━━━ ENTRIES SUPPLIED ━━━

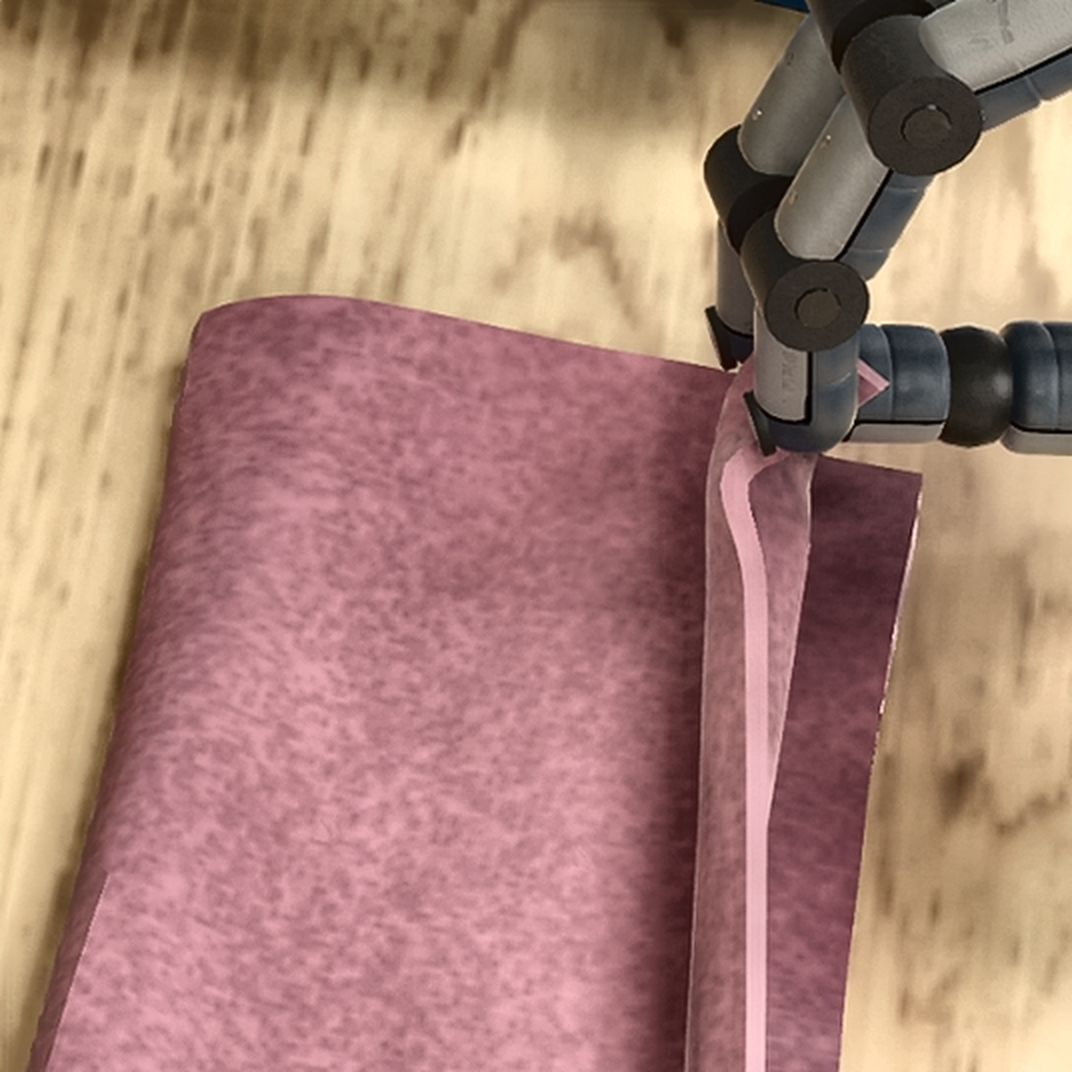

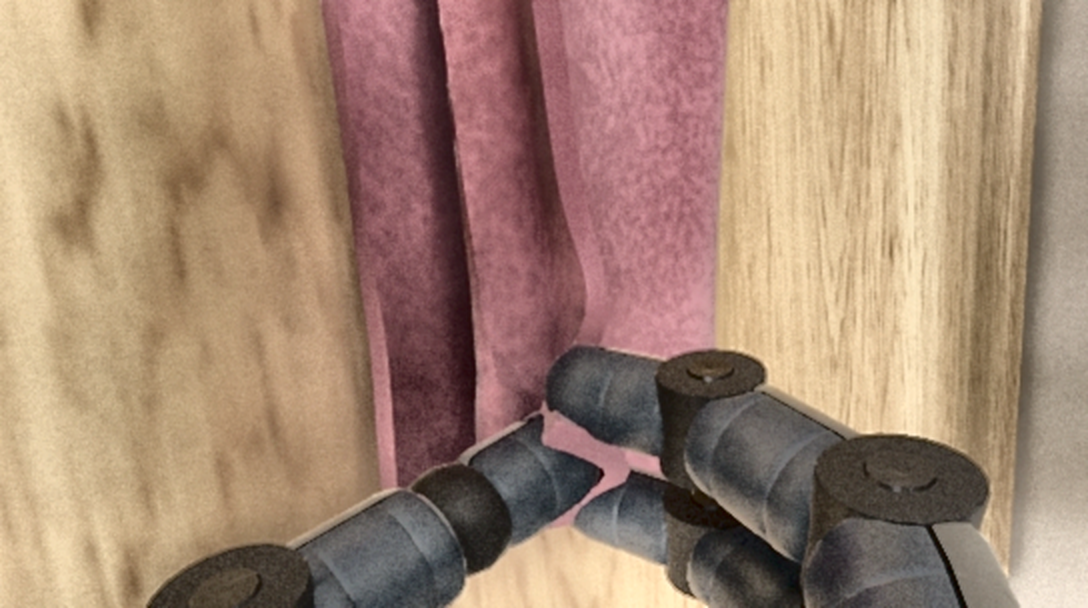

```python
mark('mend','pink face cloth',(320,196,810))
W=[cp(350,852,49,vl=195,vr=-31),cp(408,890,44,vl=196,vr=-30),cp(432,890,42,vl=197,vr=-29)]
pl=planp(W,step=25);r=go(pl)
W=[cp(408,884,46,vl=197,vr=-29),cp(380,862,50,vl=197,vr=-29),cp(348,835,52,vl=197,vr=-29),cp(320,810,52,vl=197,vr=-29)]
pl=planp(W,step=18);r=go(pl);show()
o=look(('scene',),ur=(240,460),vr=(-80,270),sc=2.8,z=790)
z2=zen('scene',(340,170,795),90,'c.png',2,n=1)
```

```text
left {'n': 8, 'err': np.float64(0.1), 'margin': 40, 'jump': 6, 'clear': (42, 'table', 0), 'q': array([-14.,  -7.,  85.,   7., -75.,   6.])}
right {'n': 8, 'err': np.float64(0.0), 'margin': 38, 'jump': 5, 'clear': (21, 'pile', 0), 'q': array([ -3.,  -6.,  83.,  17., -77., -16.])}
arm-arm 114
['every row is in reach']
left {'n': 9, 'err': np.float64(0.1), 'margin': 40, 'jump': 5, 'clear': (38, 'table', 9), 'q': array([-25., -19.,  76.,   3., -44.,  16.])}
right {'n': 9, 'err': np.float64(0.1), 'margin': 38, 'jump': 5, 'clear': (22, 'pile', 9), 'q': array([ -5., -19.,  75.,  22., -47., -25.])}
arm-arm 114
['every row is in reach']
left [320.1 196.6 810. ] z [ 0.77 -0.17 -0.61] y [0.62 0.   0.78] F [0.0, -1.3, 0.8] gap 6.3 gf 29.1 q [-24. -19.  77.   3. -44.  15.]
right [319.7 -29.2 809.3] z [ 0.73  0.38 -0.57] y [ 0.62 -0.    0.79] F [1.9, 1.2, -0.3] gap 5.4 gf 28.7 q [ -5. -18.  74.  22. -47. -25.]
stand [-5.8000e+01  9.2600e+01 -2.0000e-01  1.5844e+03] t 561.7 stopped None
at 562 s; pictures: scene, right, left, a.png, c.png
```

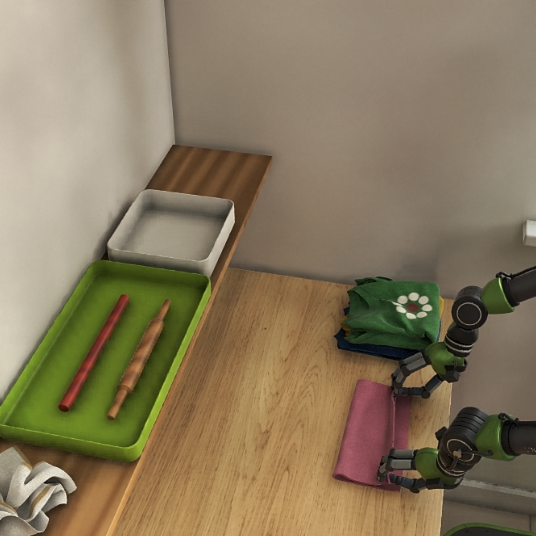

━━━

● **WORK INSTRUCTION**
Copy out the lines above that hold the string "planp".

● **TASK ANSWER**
pl=planp(W,step=25);r=go(pl)
pl=planp(W,step=18);r=go(pl);show()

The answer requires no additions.